Questa alterazione è, nel suo progresso, una vera corruzione che si compie consecutivamente e che per gradi prepara a una novella generazione o a un nuovo modo di essere perché l’armonia dell’Universo consiste in una diversa e graduale conformazione della materia che lo costituisce.
Questo cambiamento di forme si verifica solo nei corpi di questo sublunare mondo: Il motivo non risiede affatto, come molti hanno pensato, nella contrarietà o opposizione delle qualità della materia ma nella sua propria essenza tenebrosa e puramente passiva, la quale non avendo da se stessa di che darsi una forma permanente, è obbligata a ricevere quelle forme differenti e passeggere dal principio che la anima, sempre secondo la determinazione che è piaciuto all’Essere Supremo di dare ai generi e alle specie.
Per supplire a questo difetto originale della materia dalla quale il corpo stesso dell’uomo è stato formato, l’Essere Supremo mise Adamo nel Paradiso terrestre affinché potesse combattere e vincere questa transitorietà mediante l’uso del frutto dell’albero della vita; ne fu poi privato in punizione della sua disobbedienza e condannato a subire la sorte degli altri individui ai quali Dio non aveva elargito il favore di quella aurea medicina come viene definita dai Saggi.
La prima materia dalla quale tutto è stato fatto, quella che serve di base a tutti i misti, sembra essere stata talmente disciolta e immedesimata in essi dopo aver ricevuto la sua forma dalla luce, che non la si saprebbe separare senza distruggere i misti stessi.
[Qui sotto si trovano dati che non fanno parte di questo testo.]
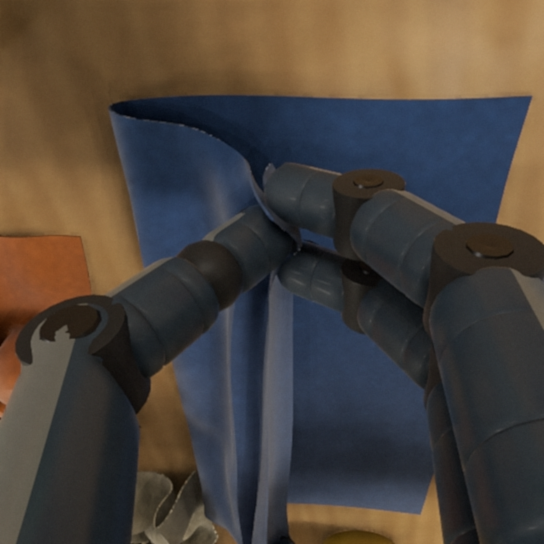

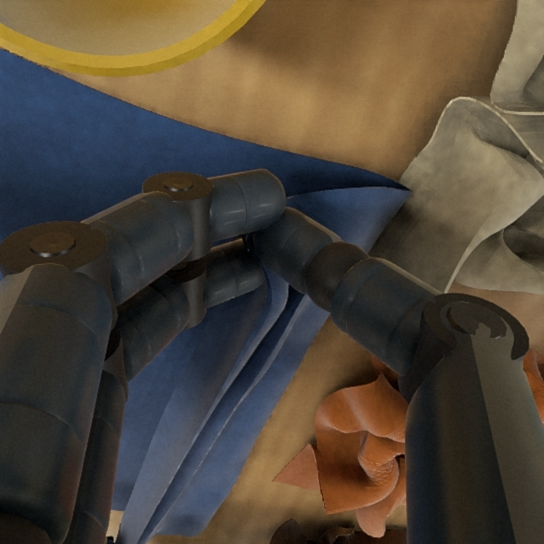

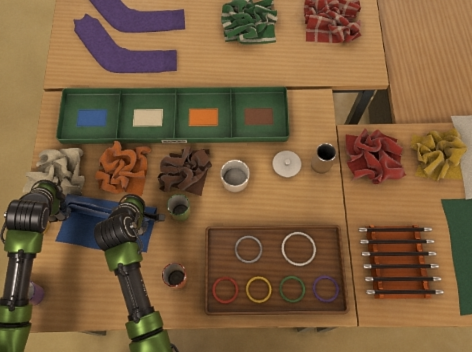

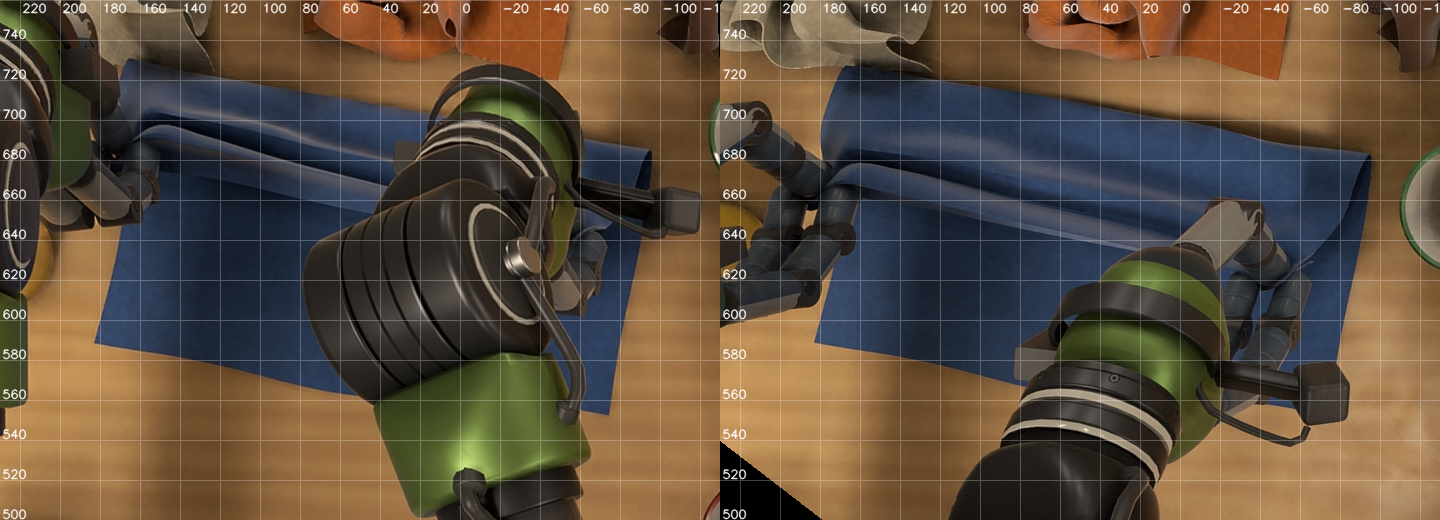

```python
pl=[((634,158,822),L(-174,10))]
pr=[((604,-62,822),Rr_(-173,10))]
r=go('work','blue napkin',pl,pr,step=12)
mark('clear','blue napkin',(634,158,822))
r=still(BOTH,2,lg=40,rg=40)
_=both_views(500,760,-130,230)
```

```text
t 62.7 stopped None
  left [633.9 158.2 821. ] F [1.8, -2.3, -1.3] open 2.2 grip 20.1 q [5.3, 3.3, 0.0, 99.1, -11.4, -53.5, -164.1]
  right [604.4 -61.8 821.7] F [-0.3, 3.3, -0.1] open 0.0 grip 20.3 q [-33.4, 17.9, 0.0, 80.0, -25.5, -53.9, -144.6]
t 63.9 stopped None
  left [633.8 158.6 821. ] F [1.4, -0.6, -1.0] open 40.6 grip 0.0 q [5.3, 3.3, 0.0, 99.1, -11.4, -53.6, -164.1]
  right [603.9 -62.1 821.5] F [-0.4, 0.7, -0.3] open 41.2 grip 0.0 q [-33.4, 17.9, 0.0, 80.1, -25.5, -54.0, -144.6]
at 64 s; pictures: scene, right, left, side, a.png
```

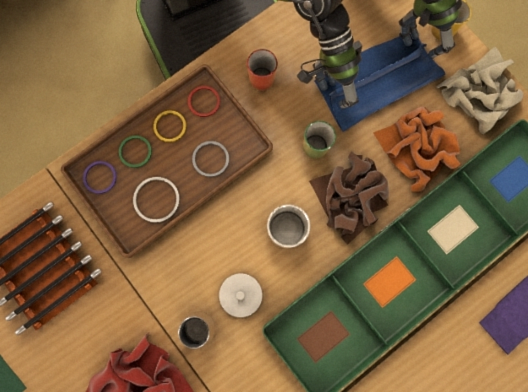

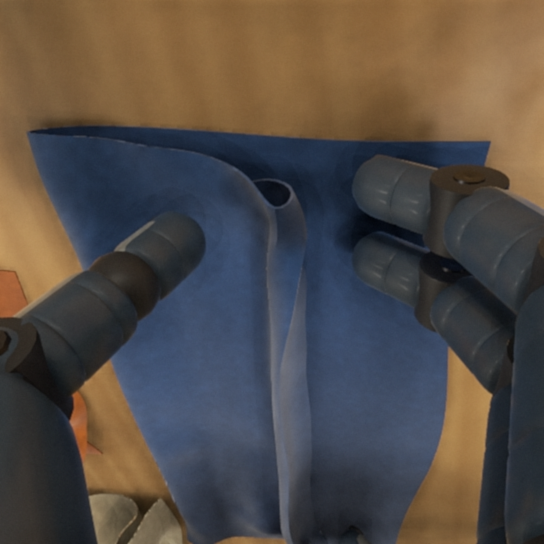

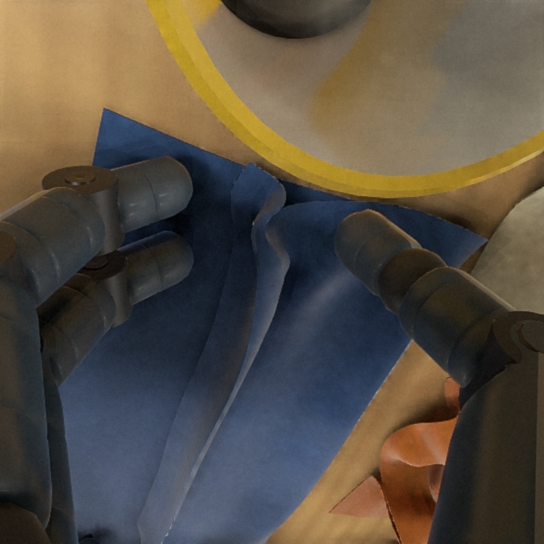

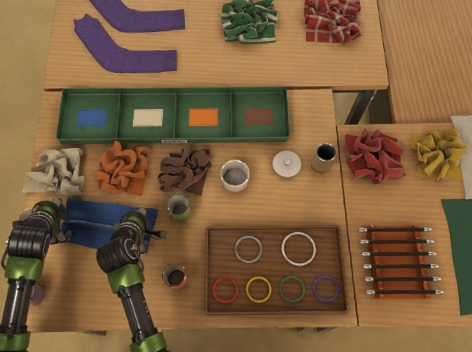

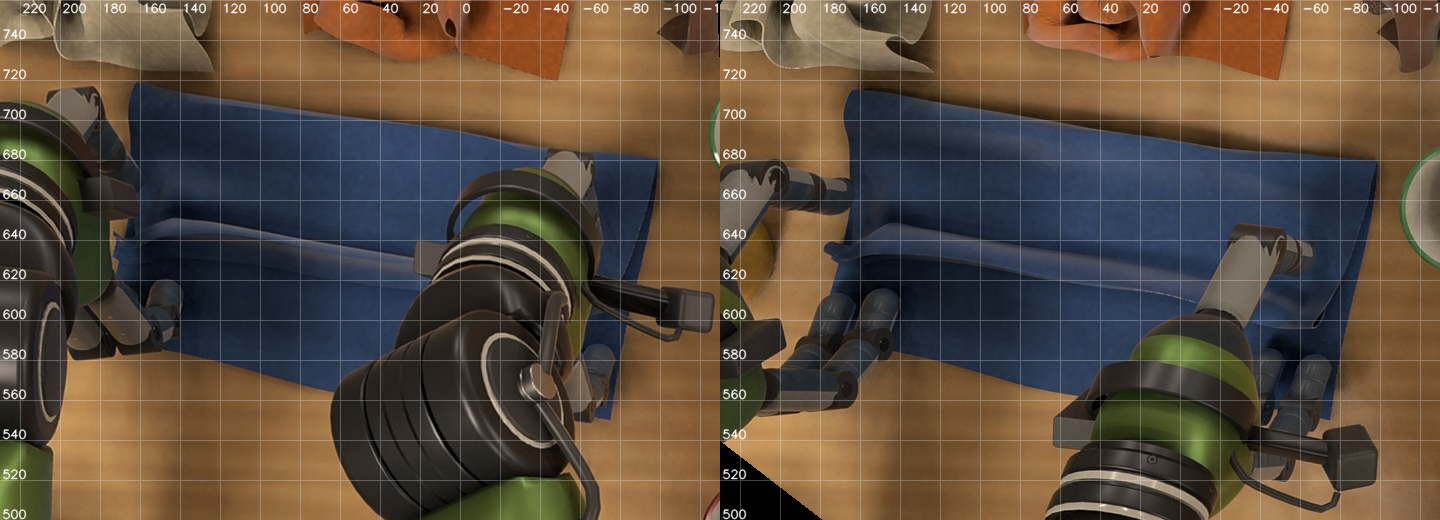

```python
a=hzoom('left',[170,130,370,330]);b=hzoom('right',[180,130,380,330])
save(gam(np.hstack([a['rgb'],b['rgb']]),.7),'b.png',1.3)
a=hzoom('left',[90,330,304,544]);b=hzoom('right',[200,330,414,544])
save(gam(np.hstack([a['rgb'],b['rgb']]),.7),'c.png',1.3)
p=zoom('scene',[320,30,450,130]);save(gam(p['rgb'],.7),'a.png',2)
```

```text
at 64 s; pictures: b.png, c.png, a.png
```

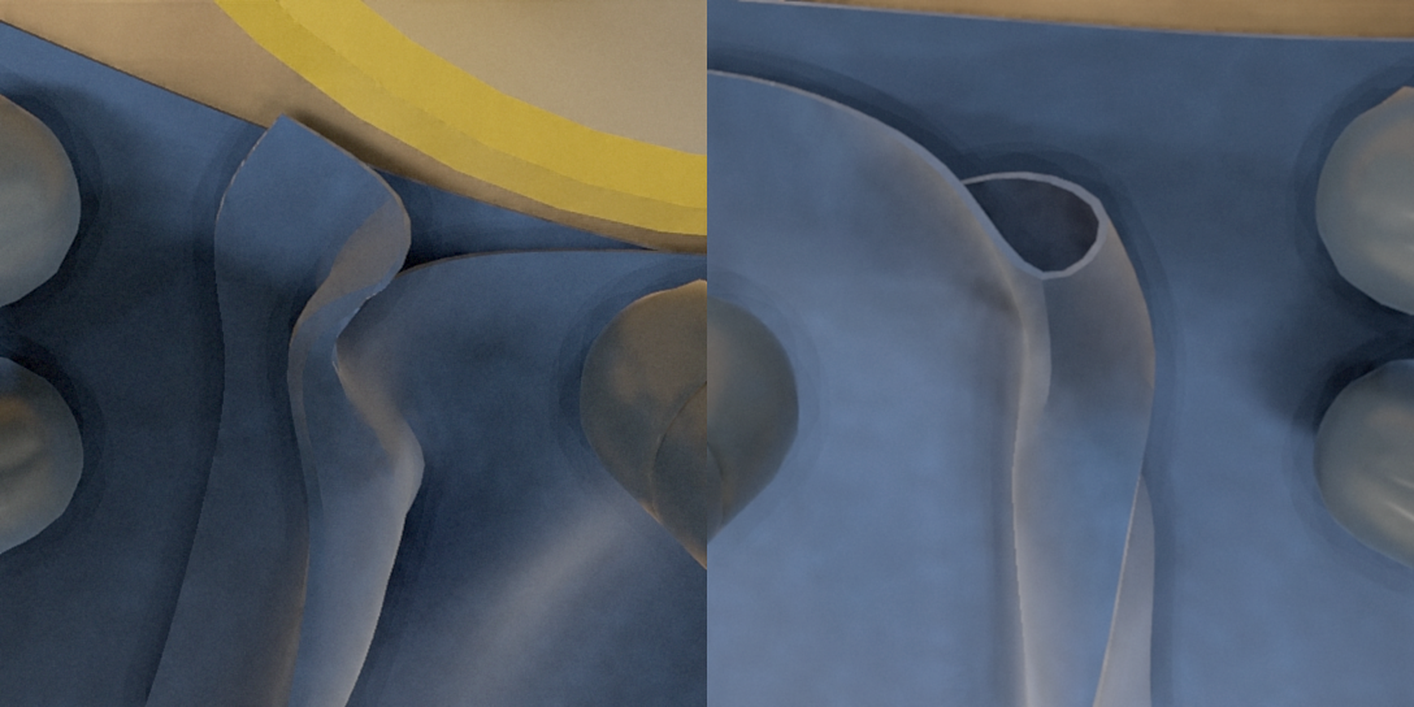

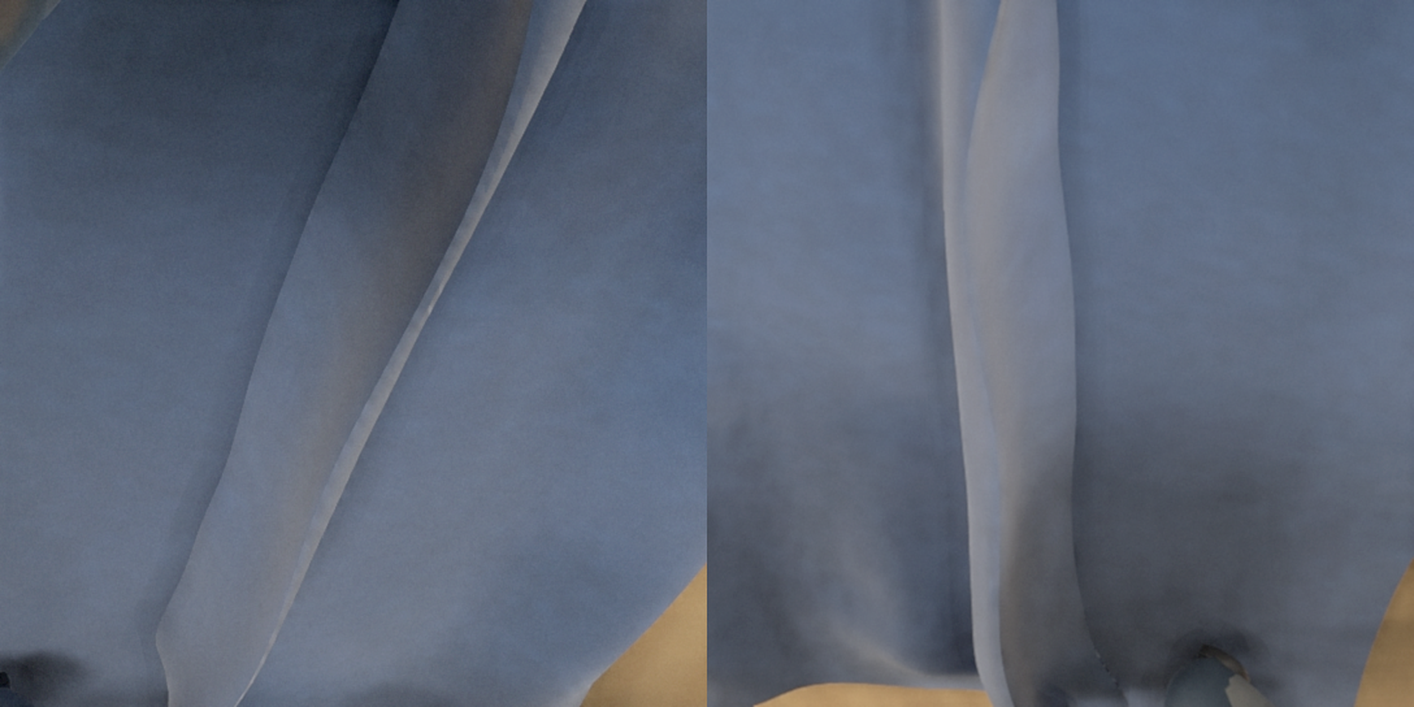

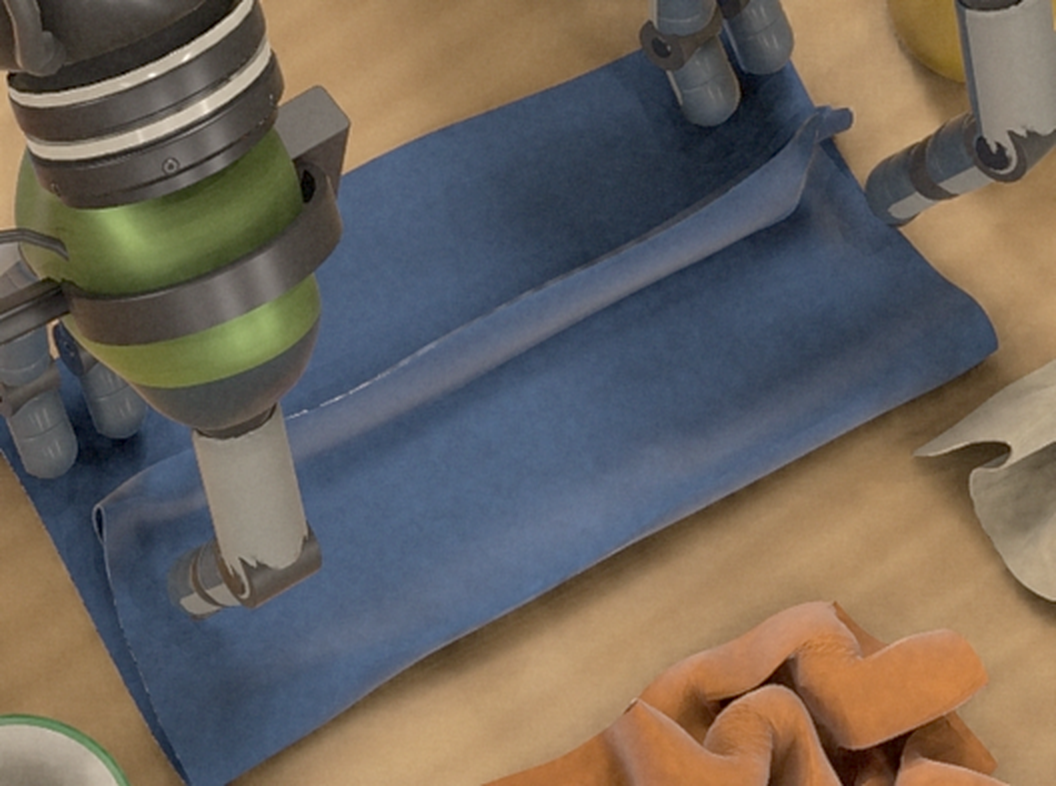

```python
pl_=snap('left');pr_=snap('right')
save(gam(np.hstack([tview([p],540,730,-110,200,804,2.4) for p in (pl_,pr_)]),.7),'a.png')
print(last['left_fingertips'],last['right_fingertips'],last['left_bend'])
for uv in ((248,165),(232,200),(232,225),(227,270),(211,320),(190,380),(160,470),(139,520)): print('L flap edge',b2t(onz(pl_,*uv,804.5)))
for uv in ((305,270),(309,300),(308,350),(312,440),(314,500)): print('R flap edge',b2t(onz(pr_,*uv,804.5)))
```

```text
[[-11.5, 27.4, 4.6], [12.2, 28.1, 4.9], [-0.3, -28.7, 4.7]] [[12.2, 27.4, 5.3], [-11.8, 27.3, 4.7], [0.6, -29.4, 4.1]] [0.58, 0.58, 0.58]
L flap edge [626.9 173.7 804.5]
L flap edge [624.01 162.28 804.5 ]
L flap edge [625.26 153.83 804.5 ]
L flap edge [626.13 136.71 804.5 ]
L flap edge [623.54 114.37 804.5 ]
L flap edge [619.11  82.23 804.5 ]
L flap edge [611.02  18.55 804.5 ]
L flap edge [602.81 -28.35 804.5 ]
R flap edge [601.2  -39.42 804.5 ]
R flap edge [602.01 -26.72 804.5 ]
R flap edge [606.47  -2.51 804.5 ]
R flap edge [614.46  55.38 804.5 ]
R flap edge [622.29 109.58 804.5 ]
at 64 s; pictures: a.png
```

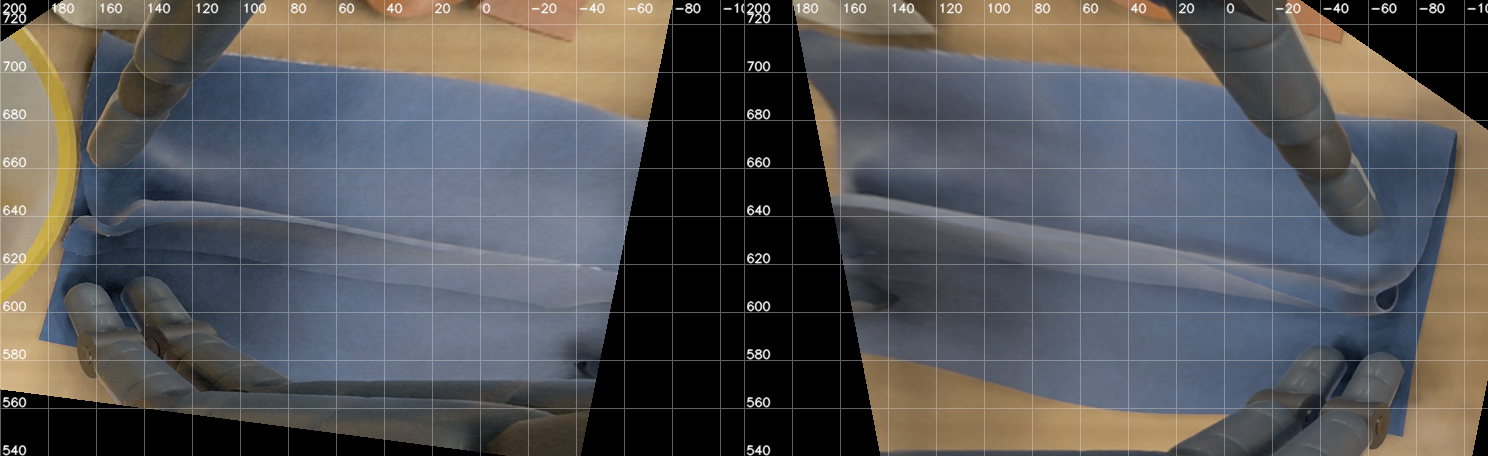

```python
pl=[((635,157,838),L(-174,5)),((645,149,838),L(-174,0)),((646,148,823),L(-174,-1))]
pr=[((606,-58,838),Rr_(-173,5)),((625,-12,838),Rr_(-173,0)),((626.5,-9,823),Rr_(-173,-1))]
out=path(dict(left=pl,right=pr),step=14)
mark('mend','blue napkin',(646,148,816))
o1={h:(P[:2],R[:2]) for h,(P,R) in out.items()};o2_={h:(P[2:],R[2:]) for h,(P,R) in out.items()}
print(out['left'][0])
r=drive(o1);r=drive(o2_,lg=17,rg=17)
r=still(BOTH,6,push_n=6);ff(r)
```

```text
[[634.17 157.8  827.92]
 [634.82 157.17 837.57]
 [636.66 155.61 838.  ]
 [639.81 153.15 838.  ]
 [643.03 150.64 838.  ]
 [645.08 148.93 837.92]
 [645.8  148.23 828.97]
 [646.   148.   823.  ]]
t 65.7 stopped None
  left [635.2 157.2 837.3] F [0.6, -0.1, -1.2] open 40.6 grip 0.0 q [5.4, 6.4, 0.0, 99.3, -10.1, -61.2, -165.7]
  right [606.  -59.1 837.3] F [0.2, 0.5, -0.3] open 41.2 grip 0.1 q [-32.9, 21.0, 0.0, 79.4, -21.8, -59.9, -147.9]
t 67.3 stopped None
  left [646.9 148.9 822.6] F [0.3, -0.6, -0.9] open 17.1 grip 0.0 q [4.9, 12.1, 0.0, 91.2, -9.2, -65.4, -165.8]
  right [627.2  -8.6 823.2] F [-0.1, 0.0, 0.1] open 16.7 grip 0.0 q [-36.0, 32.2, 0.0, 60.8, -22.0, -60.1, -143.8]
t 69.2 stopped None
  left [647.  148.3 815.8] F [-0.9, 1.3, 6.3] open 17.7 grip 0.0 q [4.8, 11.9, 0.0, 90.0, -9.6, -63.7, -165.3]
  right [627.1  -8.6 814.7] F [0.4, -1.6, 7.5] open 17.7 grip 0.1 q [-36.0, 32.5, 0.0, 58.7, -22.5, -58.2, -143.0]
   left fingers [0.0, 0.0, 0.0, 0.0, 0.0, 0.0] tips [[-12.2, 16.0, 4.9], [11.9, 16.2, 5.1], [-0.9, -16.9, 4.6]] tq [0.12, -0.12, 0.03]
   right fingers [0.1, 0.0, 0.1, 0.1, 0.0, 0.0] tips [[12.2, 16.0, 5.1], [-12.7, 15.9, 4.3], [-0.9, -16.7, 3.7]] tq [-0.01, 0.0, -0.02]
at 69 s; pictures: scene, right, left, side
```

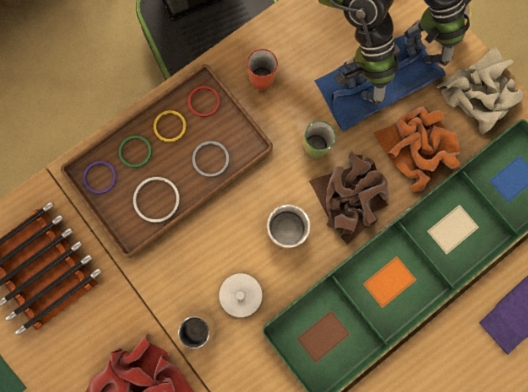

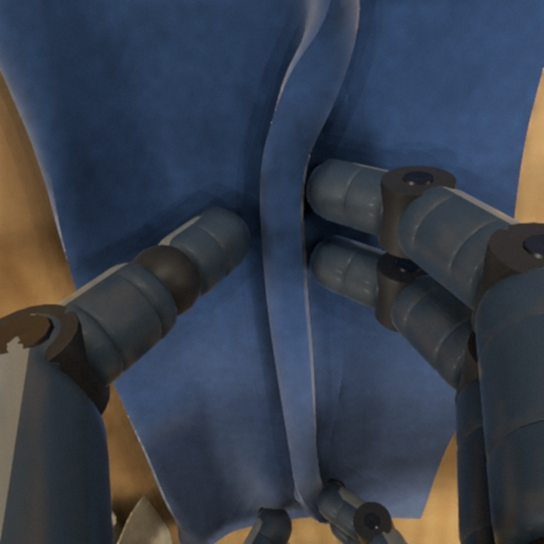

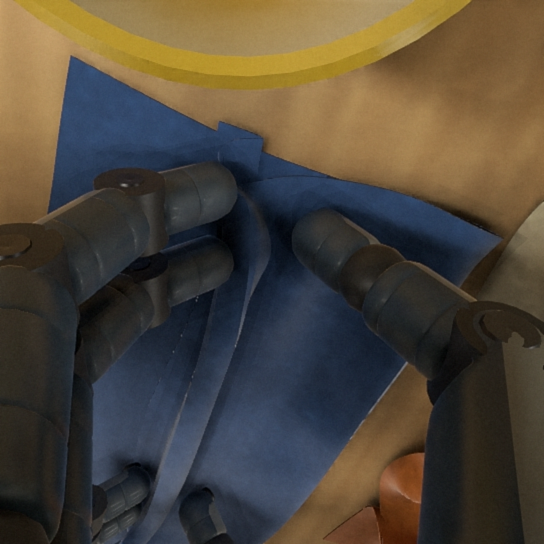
La Natura ci ha lasciato un campione di questa massa confusa e informe, in quest’acqua secca, che non bagna affatto, che sgorga dalle montagne o che esala da qualche lago impregnata della semenza delle cose e che evapora al minimo calore. Quest’acqua secca è quella che costituisce la base della Grande Opera, secondo tutti i Filosofi. Colui che saprebbe sposare questa materia del tutto volatile col suo maschio, estrarne gli elementi e separarli filosoficamente, potrebbe sentirsi soddisfatto, dice D’Espagnet, d’avere in suo possesso il più prezioso segreto della Natura e anche l’estratto dell’essenza dei cieli.